Locally, news servers should probably be run on gigabit links; average traffic may run 35Mbps for a full feed, but you would need additional capacity for peaking and recovering from outages, to say nothing of loads associated with feeds you may be fanning out, or local reader traffic loads. If you buy the argument that news servers should be gigabit connected, then 35Mbps worth of traffic in the local area really isn't much worth worrying about...
b) Externally such as at public peering exchange points If theres 100 networks at an exchange point and half exchange a full feed thats 35x50x2 = 3500Mb of traffic flowing across the exchange peering LAN.
Usenet's pre-arranged and predictable server-to-server flows make an excellent "foundation load" when it comes to justifying a decision to participate at an exchange point, and Usenet has always been an important component of exchange point traffic.
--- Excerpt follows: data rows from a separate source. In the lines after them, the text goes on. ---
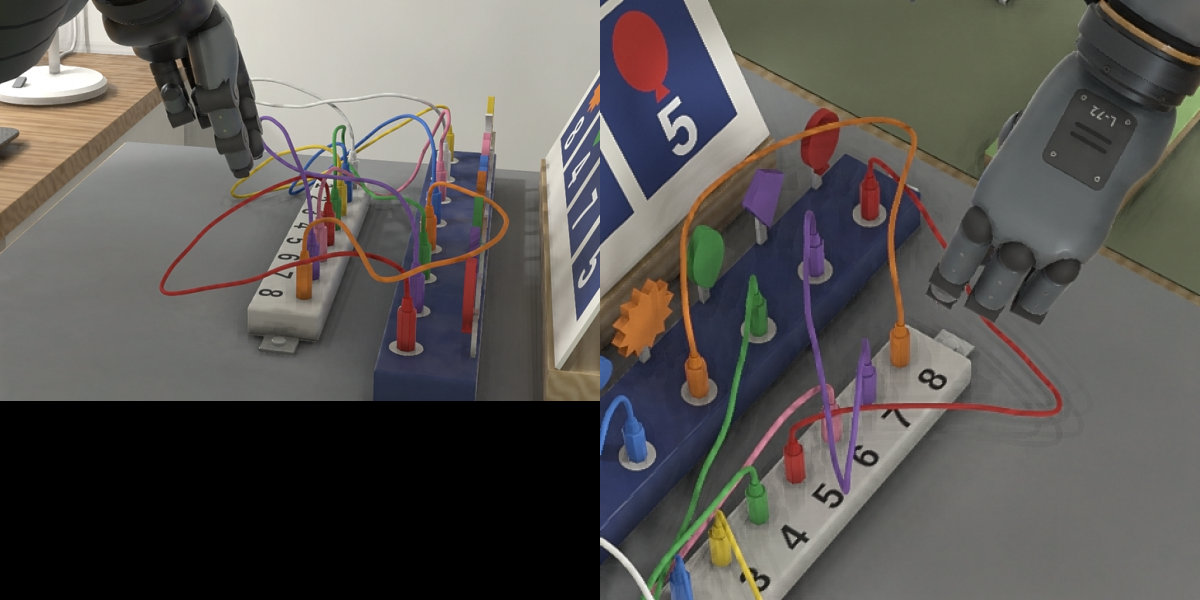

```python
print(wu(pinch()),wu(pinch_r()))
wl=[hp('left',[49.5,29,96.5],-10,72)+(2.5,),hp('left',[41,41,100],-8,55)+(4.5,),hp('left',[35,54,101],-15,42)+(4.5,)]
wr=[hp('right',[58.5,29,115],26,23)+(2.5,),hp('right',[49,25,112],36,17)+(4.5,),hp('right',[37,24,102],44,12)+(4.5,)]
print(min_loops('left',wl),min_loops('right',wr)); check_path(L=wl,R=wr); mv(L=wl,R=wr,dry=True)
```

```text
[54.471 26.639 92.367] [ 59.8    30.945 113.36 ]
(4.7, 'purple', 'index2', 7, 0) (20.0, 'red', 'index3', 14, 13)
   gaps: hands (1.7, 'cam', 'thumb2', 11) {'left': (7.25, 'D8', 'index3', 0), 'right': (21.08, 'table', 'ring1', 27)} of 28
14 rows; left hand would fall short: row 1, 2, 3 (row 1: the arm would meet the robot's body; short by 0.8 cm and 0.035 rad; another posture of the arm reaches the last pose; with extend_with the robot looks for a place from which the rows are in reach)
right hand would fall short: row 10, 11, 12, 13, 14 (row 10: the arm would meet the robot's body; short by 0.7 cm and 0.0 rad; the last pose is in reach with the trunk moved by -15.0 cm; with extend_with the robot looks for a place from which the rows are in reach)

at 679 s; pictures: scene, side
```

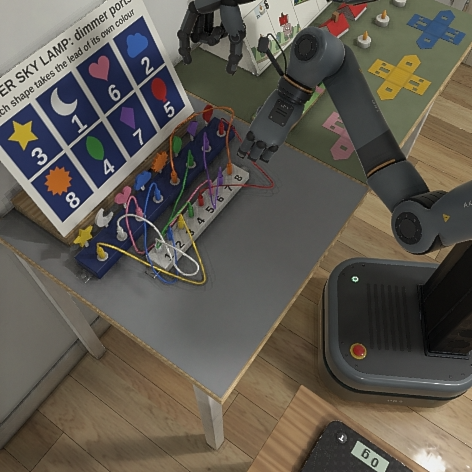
Consider, for example, the SIX in Seattle -- it is not a coincidence that the SIX it is affiliated with Altopia, a Usenet speciality service provider.
For the peering point question I'm thinking some kind of multicast thing, internally I've no suggestions other than perhaps only exchanging message ids between peer servers, hence giving back a partial feed to the local box's external peers.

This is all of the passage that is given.